Me empezó a hablar de fórmulas matemáticas, de ecuaciones y de un montón de cosas

que yo ni siquiera entendía. La pregunté lo que le estaba pasando. Cada vez le costaba

más hablar y, tanto ella como yo nos estábamos poniendo muy nerviosas. Avisé

rápidamente a su madre, que se encontraba en la planta de arriba. Subí a toda pastilla y

le dije lo que estaba pasando. Cuando bajamos ella ya no estaba allí. La buscamos por

toda la casa. ¡Pero no estaba!

La estuvimos buscando por toda la ciudad, y como no estaba regresamos a casa.

Al entrar en casa, oímos ruidos extraños que venían de la planta superior. Subimos

rápidamente y la encontramos en el desván delante de una pizarra llena de polvo

escribiendo fórmulas matemáticas. Entramos y la observamos. Al cabo de un rato su

madre le preguntó qué es lo que estaba haciendo.

Ella respondió que estaba intentando averiguar la fórmula para llegar al planeta Marte

que tanto le gustaba a ella. Su madre, asustada, llamó a unos científicos para que le

dijeran el sentido de lo que ella estaba escribiendo. Cuando ellos llegaron y empezaron

a mirar las fórmulas se quedaron de piedra. Todo lo que estaba escrito tenía sentido.

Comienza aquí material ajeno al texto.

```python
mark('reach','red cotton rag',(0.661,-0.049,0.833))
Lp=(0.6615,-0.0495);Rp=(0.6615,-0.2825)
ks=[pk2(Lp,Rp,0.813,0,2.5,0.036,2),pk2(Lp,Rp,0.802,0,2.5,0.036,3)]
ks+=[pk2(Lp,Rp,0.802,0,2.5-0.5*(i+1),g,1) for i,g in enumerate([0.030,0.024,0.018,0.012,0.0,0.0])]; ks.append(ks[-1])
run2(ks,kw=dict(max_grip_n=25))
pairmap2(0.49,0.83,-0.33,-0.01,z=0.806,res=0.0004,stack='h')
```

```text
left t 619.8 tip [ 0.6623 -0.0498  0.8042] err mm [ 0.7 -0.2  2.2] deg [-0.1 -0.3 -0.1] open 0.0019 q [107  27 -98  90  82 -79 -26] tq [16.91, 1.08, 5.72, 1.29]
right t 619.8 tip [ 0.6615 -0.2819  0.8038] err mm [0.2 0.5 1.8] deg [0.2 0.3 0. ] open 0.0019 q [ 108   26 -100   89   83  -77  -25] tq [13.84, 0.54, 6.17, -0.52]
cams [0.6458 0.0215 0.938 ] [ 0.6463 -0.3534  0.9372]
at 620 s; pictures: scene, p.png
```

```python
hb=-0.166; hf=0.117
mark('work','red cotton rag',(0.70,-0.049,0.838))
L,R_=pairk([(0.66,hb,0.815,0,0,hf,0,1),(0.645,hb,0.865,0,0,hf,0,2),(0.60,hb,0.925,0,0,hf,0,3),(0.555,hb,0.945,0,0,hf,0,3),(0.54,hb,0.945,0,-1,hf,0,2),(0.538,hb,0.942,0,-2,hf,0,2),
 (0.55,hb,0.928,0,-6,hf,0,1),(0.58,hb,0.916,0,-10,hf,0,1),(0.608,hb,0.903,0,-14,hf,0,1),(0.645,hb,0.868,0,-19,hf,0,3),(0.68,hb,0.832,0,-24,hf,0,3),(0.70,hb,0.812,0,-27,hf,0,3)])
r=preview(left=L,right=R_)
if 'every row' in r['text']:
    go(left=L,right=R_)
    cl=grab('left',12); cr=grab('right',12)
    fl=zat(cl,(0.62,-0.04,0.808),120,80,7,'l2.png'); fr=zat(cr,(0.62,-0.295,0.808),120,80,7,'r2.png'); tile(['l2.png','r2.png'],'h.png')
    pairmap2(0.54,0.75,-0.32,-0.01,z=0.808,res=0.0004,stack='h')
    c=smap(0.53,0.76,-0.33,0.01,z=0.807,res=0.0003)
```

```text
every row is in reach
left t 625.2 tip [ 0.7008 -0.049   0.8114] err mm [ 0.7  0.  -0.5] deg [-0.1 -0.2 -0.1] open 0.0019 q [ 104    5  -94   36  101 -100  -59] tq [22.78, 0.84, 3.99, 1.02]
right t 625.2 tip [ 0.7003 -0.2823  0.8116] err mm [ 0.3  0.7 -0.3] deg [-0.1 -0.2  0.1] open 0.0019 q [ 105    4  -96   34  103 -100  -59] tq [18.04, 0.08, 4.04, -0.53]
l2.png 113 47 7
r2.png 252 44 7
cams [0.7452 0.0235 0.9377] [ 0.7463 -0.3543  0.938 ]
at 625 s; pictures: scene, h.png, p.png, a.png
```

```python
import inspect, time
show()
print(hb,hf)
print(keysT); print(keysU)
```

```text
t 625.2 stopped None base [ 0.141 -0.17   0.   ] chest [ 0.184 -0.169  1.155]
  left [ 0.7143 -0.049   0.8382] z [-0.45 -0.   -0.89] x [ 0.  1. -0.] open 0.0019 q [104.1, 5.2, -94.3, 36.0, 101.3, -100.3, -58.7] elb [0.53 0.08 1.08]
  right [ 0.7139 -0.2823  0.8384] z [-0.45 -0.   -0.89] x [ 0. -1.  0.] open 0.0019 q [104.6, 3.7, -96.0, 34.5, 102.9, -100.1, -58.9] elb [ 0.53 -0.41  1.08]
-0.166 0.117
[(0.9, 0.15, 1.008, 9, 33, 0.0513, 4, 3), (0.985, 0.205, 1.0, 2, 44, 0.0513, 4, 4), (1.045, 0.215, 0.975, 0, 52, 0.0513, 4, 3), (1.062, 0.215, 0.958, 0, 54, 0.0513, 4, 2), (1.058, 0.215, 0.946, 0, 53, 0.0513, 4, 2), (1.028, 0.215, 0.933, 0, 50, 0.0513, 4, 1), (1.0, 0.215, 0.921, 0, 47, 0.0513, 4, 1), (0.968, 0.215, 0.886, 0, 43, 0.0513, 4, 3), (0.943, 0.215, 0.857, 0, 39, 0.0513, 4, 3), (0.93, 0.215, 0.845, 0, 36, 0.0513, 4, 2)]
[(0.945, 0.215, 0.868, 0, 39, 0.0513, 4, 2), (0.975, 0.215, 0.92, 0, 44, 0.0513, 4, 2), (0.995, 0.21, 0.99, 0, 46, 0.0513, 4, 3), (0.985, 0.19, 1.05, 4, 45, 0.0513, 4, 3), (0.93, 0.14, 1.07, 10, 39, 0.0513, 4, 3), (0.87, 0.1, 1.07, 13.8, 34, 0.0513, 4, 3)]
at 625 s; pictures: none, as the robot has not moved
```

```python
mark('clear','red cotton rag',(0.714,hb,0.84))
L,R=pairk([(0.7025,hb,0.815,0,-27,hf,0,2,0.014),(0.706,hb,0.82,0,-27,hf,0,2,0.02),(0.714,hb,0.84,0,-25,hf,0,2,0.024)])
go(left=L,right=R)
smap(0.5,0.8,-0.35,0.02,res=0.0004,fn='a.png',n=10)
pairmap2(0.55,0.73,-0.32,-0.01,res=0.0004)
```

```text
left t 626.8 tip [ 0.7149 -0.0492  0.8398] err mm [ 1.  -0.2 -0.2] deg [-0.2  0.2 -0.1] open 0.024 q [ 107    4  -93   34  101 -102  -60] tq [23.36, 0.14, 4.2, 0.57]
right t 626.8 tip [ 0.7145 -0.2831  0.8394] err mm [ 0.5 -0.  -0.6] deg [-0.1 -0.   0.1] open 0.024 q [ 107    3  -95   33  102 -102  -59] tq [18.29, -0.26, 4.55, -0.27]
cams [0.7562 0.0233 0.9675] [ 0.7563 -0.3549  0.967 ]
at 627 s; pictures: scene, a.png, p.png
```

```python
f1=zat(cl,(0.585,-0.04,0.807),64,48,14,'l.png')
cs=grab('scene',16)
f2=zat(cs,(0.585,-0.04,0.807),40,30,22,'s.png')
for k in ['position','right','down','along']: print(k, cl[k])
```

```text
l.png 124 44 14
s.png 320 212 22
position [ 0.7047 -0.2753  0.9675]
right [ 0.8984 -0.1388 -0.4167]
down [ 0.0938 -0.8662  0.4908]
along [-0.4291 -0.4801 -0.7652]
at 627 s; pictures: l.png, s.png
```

Mi amiga había descubierto el camino para llegar a un planeta que nadie había pisado

de momento. La NASA se puso en contacto con mi amiga y le preguntaron si podían

utilizar sus fórmulas para poder enviar una nave espacial al planeta Marte. Ella dijo que

sí, que estaba de acuerdo.

Pero a cambio, les pidió una condición que se debería cumplir. Tanto a ella como a mí,

nos deberían incluir en el viaje espacial y así ser las primeras personas en pisar Marte.

Los científicos dudaron de la propuesta. Tuvieron varias reuniones, y al final aceptaron

que las dos subiéramos en la nave espacial.

Cuando comenzamos nuestro viaje a Marte, yo le dije que estaba muy contenta por el

descubrimiento que había hecho. Antes de llegar, la dije:

-¿Qué era aquello tan importante que me tenías que decir aquel día que te caíste?

Y ella me respondió con una sonrisa de oreja a oreja:

-Lo que te iba a decir era, que “algún día te llevaría a Marte”.